Lucas felt fury ripple through him. "No."


"I trust you, cat, but I don't trust any of the Psy." Hawke's eyes held bloodlust. "I won't let the lives of my people hang in the hands of one of those creatures without meeting her for myself. This is the fourth day since Brenna was taken - we have only two days before he kills. And you're asking us to wait."


"If you trust me, why do you need to see her?"


"Wouldn't you do the same if the situations were reversed? What if it was Rina in the hands of that monster?" His entire face went unnaturally calm. "We're not here to pick a fight so you might want to tell the cat up in the trees to stay back."


Lucas wasn't surprised Hawke had picked up Mercy's scent - the man hadn't become alpha of a lethal pack by being weak. Neither had Lucas. "Mercy's not the one you should be worried about."


"Damn it to hell, Lucas. Don't break our alliance over a fucking, worthless Psy. They're nothing - "


Lucas slammed a fist into Hawke's jaw. Hard. The wolf went down. Growls echoed around the yard as sentinels and lieutenants crouched down for battle.


Chapter 21


Standing over the fallen wolf, Lucas forced himself not to bare his teeth. "She's mine. Think about that the next time you open your big mouth."


Getting up, Hawke slashed his hand down. Indigo and Riley straightened from their crouch. "Hell, Lucas.
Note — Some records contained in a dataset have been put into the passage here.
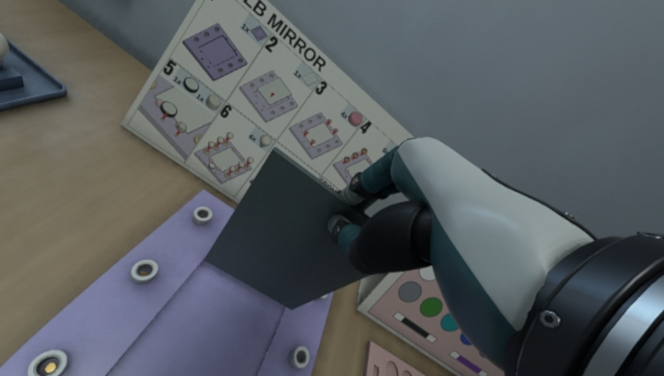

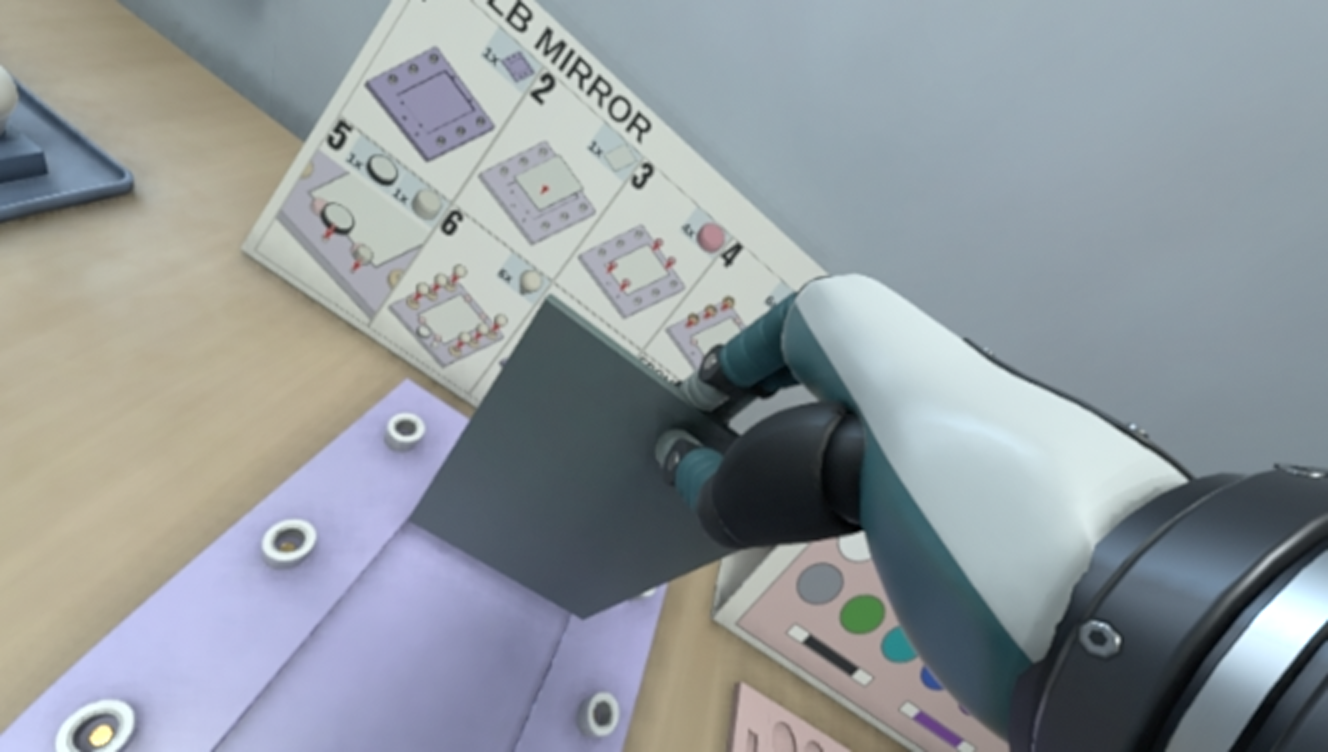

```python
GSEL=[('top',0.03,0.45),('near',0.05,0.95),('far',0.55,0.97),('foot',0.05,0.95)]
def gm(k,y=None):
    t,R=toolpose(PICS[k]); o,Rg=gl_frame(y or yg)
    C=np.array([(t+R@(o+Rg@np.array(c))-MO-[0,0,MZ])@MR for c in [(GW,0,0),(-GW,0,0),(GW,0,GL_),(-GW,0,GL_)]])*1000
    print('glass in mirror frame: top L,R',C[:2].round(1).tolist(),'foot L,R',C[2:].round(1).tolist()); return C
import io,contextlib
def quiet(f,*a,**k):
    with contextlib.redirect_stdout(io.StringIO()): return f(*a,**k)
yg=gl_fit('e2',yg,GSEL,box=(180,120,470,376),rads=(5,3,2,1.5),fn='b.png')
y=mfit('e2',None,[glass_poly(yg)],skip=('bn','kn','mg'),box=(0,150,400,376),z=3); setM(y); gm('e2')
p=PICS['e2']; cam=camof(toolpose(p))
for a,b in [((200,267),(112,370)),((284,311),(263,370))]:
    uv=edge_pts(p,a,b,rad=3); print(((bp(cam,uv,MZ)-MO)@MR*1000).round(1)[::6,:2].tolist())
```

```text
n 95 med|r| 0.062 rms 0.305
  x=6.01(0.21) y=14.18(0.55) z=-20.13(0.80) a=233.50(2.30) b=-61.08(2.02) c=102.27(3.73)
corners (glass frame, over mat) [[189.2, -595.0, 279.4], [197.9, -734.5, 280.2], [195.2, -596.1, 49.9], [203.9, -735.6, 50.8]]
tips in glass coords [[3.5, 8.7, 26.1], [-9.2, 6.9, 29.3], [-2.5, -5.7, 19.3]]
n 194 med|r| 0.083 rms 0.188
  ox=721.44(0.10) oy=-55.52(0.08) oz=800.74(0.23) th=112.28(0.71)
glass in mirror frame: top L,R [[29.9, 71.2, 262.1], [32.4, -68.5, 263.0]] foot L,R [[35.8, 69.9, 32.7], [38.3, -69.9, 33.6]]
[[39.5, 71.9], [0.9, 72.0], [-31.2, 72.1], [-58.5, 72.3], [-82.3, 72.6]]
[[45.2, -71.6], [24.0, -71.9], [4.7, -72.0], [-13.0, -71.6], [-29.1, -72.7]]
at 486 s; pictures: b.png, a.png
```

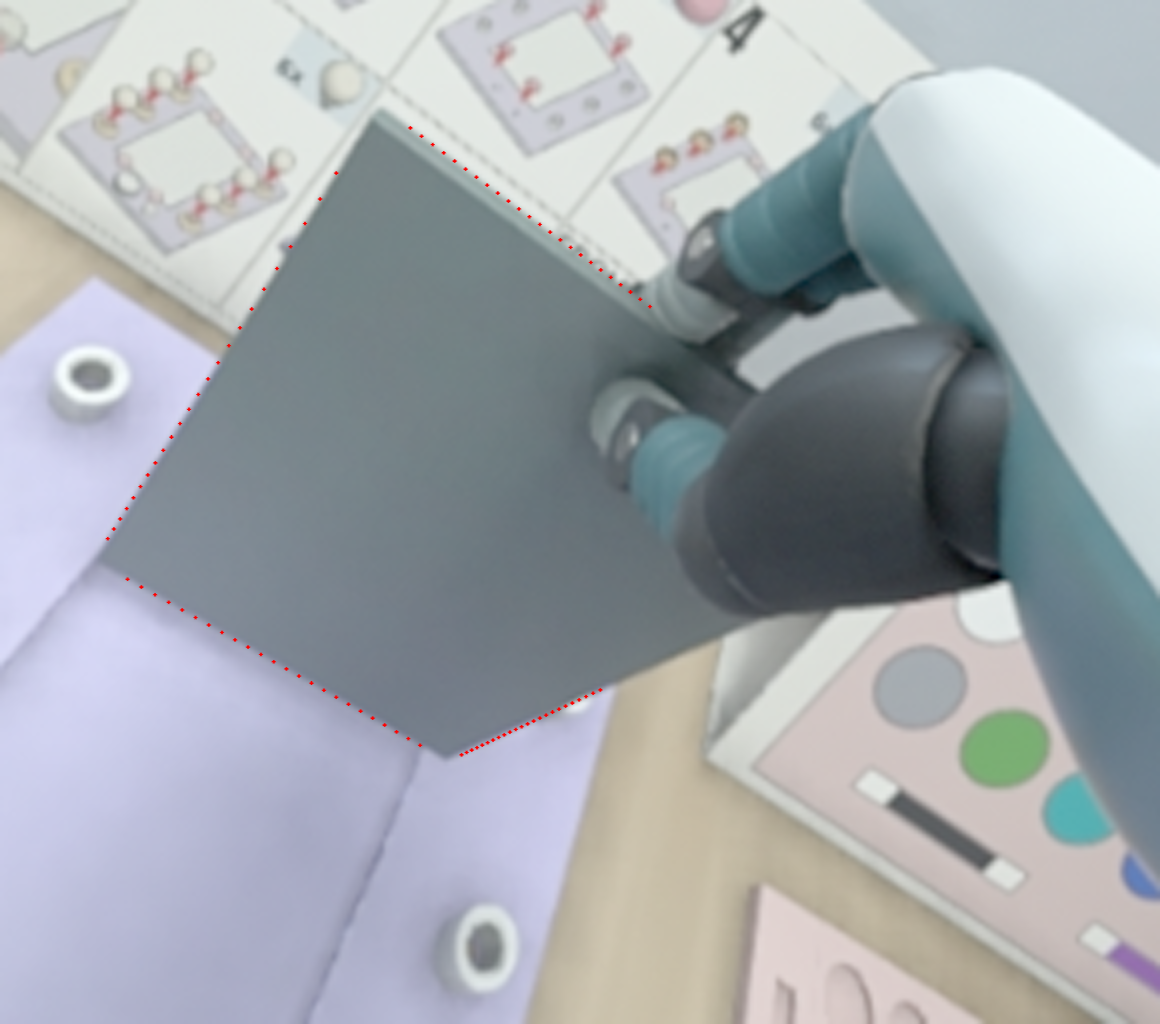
You could've told me you'd really mated to her." He rubbed at his bruised jaw and winced. "You have a right like a damn freight train."


"You shouldn't be here."


"I was the one who brought you your Psy safe and sound."


Lucas stared at the other alpha and even through the protective rage running through him, he knew Hawke was right. He did have a right to meet the woman he was being asked to entrust with the life of one of his people. Riley, too, must need assurance that his sister's life was in safe hands. "Do all your wolves know about this place?"
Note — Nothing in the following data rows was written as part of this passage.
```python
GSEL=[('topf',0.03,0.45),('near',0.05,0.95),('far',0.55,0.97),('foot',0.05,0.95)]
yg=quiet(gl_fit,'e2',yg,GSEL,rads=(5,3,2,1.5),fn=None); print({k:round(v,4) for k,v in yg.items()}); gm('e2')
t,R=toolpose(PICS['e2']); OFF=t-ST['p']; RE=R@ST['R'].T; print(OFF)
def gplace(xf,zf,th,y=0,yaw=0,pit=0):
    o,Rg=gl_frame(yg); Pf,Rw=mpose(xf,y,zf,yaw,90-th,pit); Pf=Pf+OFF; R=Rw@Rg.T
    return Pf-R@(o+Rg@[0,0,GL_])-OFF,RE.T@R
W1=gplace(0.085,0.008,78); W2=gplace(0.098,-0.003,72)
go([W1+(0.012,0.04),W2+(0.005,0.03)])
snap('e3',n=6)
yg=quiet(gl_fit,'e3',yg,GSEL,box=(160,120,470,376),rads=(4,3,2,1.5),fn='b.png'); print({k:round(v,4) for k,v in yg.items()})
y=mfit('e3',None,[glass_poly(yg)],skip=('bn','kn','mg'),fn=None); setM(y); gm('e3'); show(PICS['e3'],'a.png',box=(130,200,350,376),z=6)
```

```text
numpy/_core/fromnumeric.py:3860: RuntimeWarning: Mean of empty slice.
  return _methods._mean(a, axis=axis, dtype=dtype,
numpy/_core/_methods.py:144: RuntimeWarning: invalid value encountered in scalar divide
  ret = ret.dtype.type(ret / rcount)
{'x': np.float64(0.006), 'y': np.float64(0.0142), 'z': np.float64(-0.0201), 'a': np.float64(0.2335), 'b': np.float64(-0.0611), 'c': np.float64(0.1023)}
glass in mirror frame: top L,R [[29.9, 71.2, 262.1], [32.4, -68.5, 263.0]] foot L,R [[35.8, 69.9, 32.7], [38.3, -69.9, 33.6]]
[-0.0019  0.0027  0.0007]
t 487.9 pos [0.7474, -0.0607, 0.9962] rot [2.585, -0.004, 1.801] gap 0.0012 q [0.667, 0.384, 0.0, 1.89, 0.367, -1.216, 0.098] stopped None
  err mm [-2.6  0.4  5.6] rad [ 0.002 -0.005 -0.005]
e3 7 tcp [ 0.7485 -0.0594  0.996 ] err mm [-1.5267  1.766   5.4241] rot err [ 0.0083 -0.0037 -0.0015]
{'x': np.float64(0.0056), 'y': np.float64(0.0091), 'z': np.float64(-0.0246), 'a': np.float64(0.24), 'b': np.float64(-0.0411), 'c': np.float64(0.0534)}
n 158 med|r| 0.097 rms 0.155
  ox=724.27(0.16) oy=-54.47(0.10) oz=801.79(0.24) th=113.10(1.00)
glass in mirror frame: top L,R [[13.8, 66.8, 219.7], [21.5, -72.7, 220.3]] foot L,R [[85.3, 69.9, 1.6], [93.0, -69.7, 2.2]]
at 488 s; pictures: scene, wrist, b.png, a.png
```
"No. Just like not all your leopards know the location of our tunnels." It was a reminder that Lucas and his sentinels had tracked down the SnowDancers' main hideout.
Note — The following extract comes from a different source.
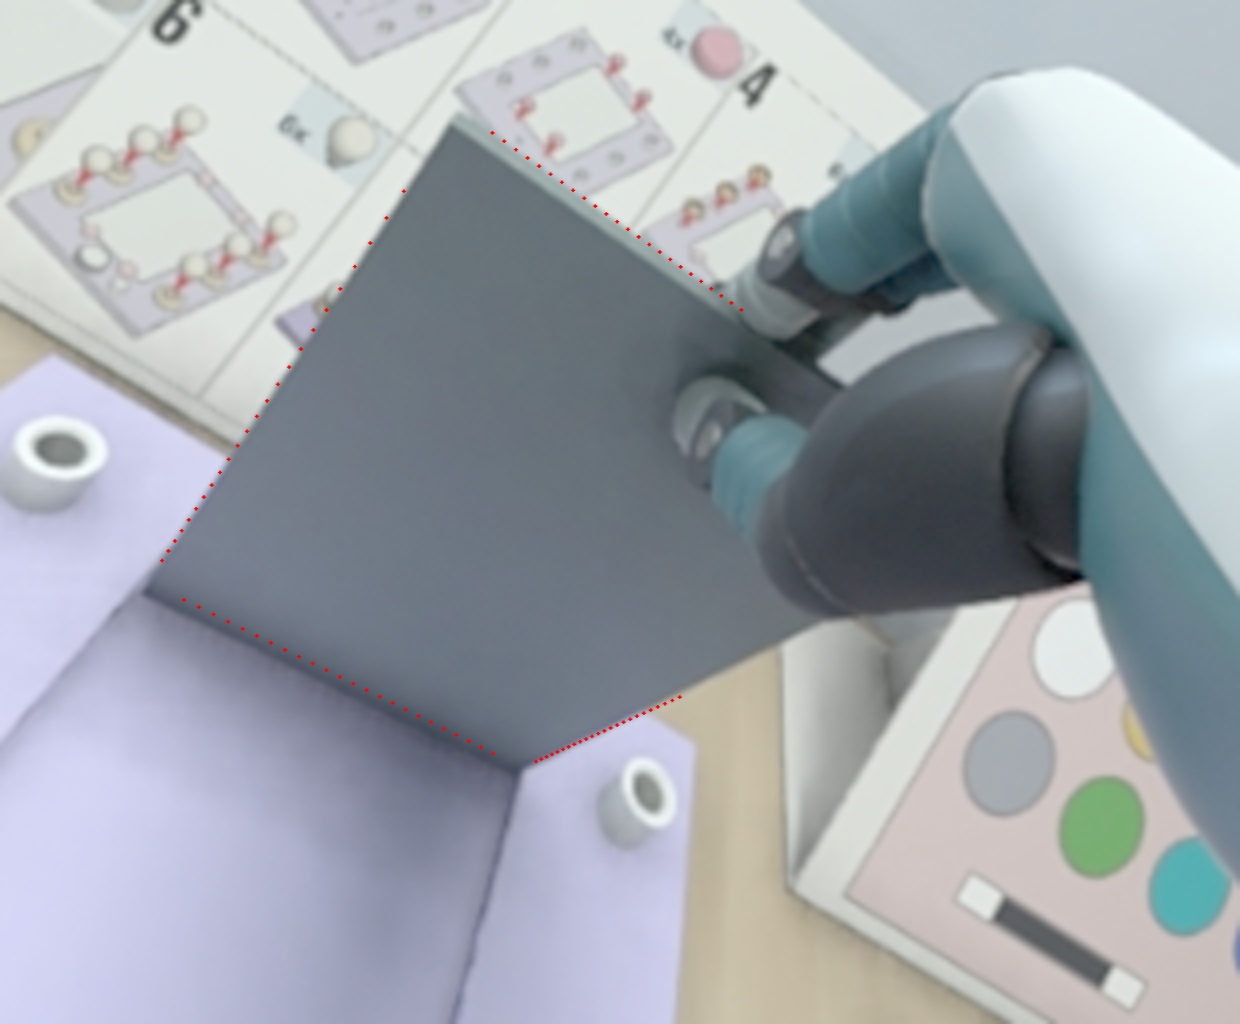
Since the start, their alliance had been cool and distanced, two predators circling each other, not quite sure when the other would bite. It was time to take the next step, to build strength the Psy would truly fear. "I'm going to invite you into this home."


They'd always done their talking out in the open, away from their personal places. Though it had never been said, they both knew it was so that those places wouldn't be tainted by violence if blood was spilled. Theirs was a fragile trust and it was no longer enough. With his invitation, he'd not only accepted, but expanded, the offer that had been hinted at when Hawke's lieutenants had treated DarkRiver juveniles as their own.


Ice-blue eyes looked at him without blinking. "That's a good deal of trust."


"Don't make me regret it." He held out his arm.


The other alpha clasped it at the elbow and they went toward each other in the hard embrace of two hunters. When they drew back, Lucas turned to head toward the safe house. Hawke followed with his lieutenants stalking behind him.


"Free passage," Hawke said as they walked. It was clear enough to be heard by the other changelings.


Lucas thought about the war that might break out, thought about the safety of his people. And then he thought about what they would want, what he had no right to deny them. They were predators but they were also human in a way the Psy would never be. "Free passage."